Need #4. The Nvidia 3D Vision Kit consisting of the wireless glasses and 'pyramid' shaped transmitter.


Need #5.0 A "Stereo 3D compatible monitor" (CRT, or "Stereo Ready" DLP, or "Stereo Ready" LCD) with the ability to display a personally acceptable resolution at 120Hz or more.

* Technically, you can run the glasses at any Hz rate. But anything lower than 120Hz will be VERY annoying. Running at a low Hz can also produce headaches and increases the risk of inducing a seizure in certain people (i.e. those prone to seizures).


* Personally I like to have 144Hz or more. The higher the Hz, the easier on the eyes it will be. Lower Hz tend to dry out my eyes and make me a bit dizzy.


* Most (if not all) CRT monitors are compatible with the glasses.

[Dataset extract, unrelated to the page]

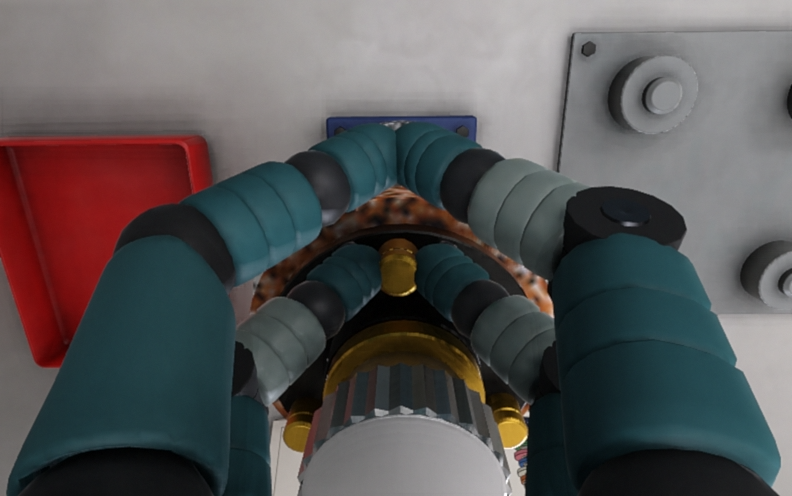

Refresh rates vary by model, manufacturer and resolution. Its unlikely that a $10 thrift store CRT will be good enough. Many CRTs have very low refresh rates since it makes the monitors cheaper to produce.


Need #5.1 A "Stereo 3D ready" DLP Monitor or Television can be used instead of a CRT.

* I'm pretty sure the DLP monitor must have a VESA connection port. This is for the same reason as noted for LCD Monitors (listed directly below).


* I don't have experience hooking up a DLP monitor or TV. Make sure you research things before you spend your hard earned dough.


Need #5.2 A "Stereo 3D ready" LCD Monitor, such as the one sold with the Nvidia 3D Vision bundle, can also be used instead of a CRT.

* Note that standard LCD monitors will NOT work. Only LCD monitors with a VESA connection port will work. This is because the pyramid shaped transmitter must be connected to the LCD (or DLP) device in order to tell the monitor how to time the refresh rate.


* I don't have experience hooking up stereo LCD monitors either. Again, make sure you research things before you spend your hard earned dough. Do note that Nvidia sells a stereo 3d ready monitor as part of a bundle (mentioned in an above section).


Need #6 RefreshLock

* RefreshLock is a software program that can be used to force a game to run at a higher Hz such as 120Hz. This is a must for many, if not all, games you want to play in 3D at 120Hz or higher.
In Vista and (I assume Windows 7) RefreshLock must be "run as an Administrator" otherwise it won't work.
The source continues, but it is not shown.